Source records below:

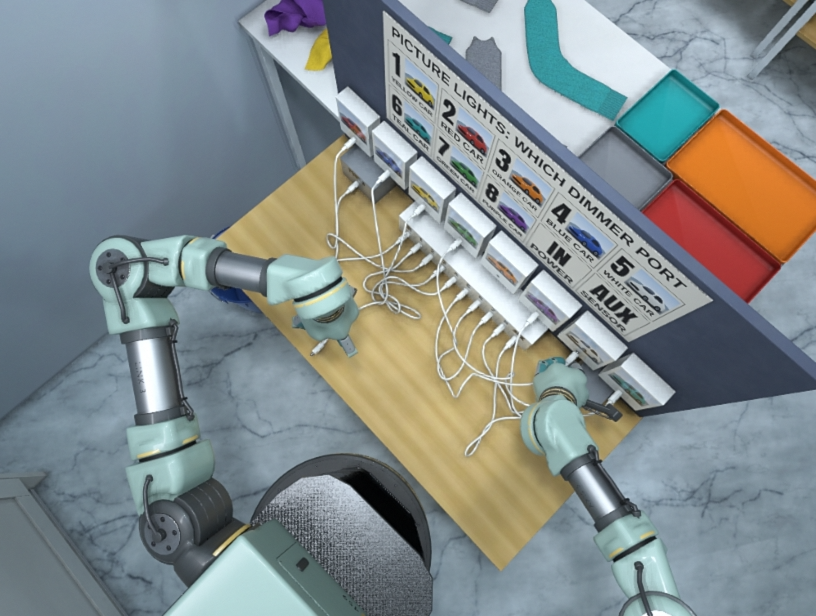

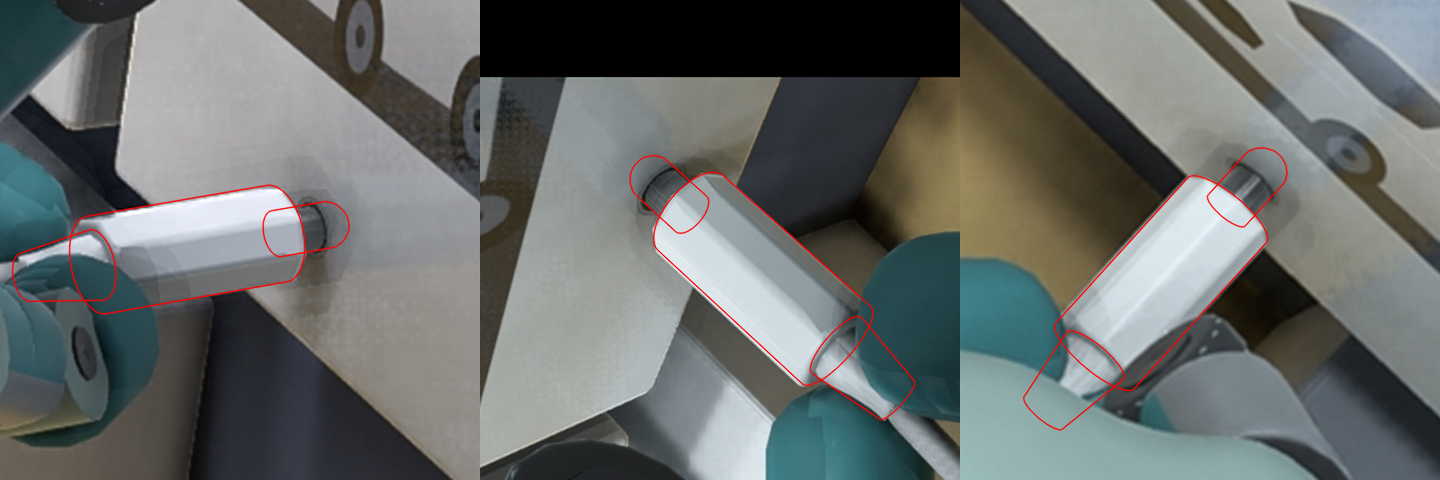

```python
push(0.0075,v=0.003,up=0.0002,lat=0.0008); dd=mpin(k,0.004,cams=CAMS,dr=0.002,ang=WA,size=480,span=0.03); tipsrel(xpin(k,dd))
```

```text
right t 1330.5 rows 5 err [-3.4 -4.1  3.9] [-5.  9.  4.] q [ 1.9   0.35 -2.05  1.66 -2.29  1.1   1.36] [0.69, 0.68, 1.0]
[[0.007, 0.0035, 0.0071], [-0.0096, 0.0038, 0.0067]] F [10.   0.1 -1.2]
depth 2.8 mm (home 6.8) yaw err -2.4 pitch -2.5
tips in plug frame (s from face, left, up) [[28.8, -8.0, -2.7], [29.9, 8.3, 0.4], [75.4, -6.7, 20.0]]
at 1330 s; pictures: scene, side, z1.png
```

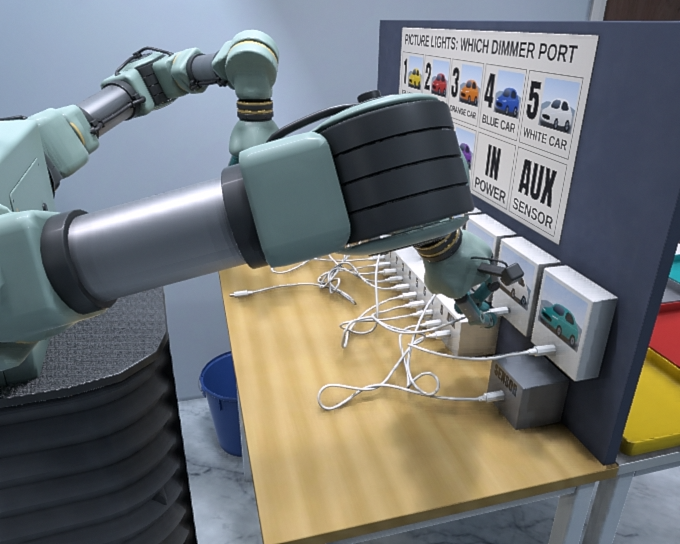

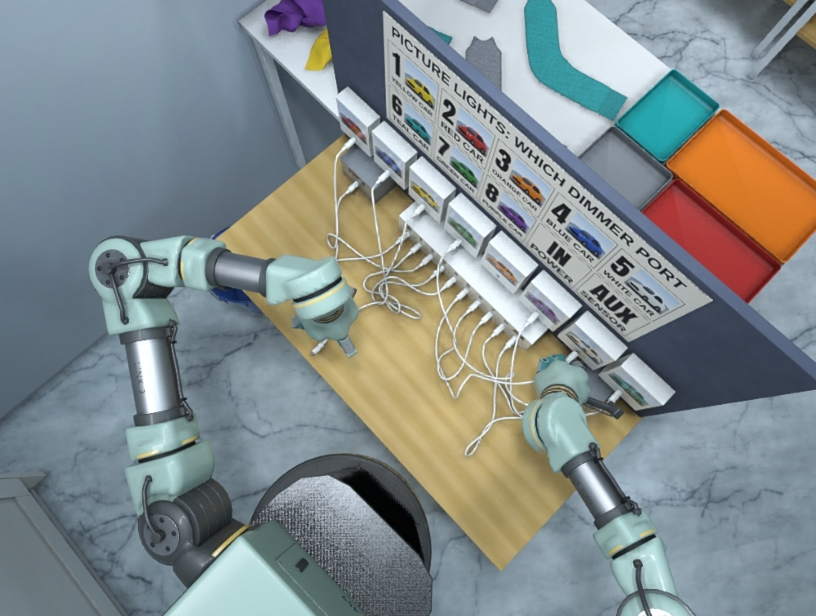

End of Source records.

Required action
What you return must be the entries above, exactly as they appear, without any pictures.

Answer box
```python
push(0.0075,v=0.003,up=0.0002,lat=0.0008); dd=mpin(k,0.004,cams=CAMS,dr=0.002,ang=WA,size=480,span=0.03); tipsrel(xpin(k,dd))
```

```text
right t 1330.5 rows 5 err [-3.4 -4.1  3.9] [-5.  9.  4.] q [ 1.9   0.35 -2.05  1.66 -2.29  1.1   1.36] [0.69, 0.68, 1.0]
[[0.007, 0.0035, 0.0071], [-0.0096, 0.0038, 0.0067]] F [10.   0.1 -1.2]
depth 2.8 mm (home 6.8) yaw err -2.4 pitch -2.5
tips in plug frame (s from face, left, up) [[28.8, -8.0, -2.7], [29.9, 8.3, 0.4], [75.4, -6.7, 20.0]]
at 1330 s; pictures: scene, side, z1.png
```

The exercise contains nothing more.